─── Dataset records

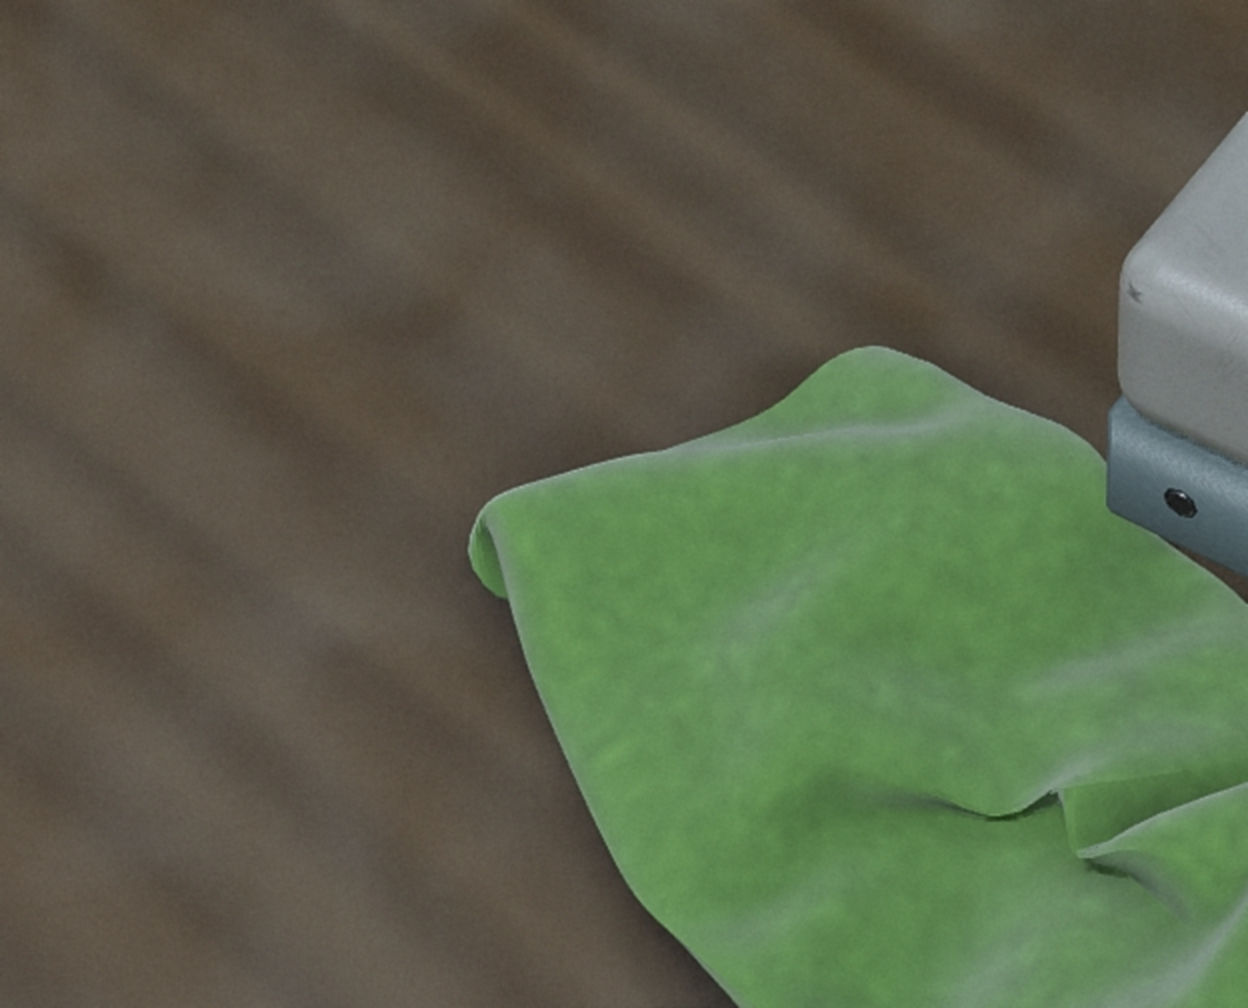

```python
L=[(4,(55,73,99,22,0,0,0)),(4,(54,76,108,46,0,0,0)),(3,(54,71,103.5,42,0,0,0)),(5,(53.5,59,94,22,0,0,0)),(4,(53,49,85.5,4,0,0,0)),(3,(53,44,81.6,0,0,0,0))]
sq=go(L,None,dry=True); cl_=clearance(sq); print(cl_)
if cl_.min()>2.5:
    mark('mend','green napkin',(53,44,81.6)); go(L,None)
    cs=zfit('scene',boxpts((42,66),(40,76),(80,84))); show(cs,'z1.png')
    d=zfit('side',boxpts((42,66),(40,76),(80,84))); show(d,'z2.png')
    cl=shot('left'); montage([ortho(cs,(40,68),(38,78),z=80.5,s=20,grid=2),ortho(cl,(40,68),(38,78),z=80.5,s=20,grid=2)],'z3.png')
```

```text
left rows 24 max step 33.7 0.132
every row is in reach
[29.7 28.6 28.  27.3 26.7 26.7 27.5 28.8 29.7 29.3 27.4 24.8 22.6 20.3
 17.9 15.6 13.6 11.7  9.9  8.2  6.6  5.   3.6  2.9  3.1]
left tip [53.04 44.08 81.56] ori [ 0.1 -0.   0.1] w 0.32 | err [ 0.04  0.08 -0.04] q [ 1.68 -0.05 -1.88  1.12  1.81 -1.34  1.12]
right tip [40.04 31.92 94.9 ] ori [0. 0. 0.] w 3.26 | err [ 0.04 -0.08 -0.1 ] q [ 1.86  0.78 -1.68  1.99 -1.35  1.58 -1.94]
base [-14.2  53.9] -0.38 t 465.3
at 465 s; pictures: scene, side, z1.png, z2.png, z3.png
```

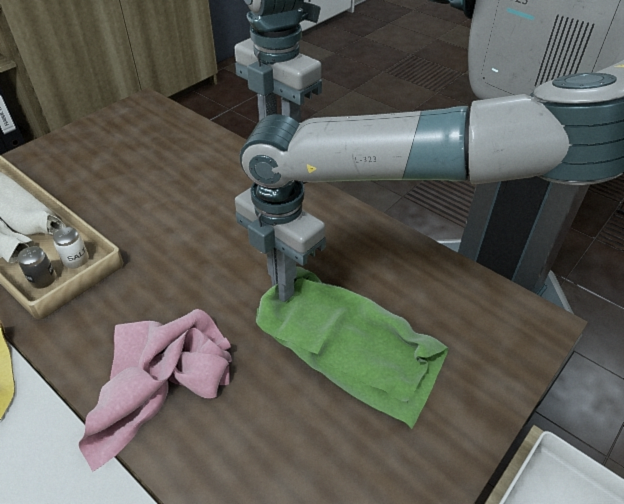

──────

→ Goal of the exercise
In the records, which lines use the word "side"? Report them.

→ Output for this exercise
    d=zfit('side',boxpts((42,66),(40,76),(80,84))); show(d,'z2.png')
at 465 s; pictures: scene, side, z1.png, z2.png, z3.png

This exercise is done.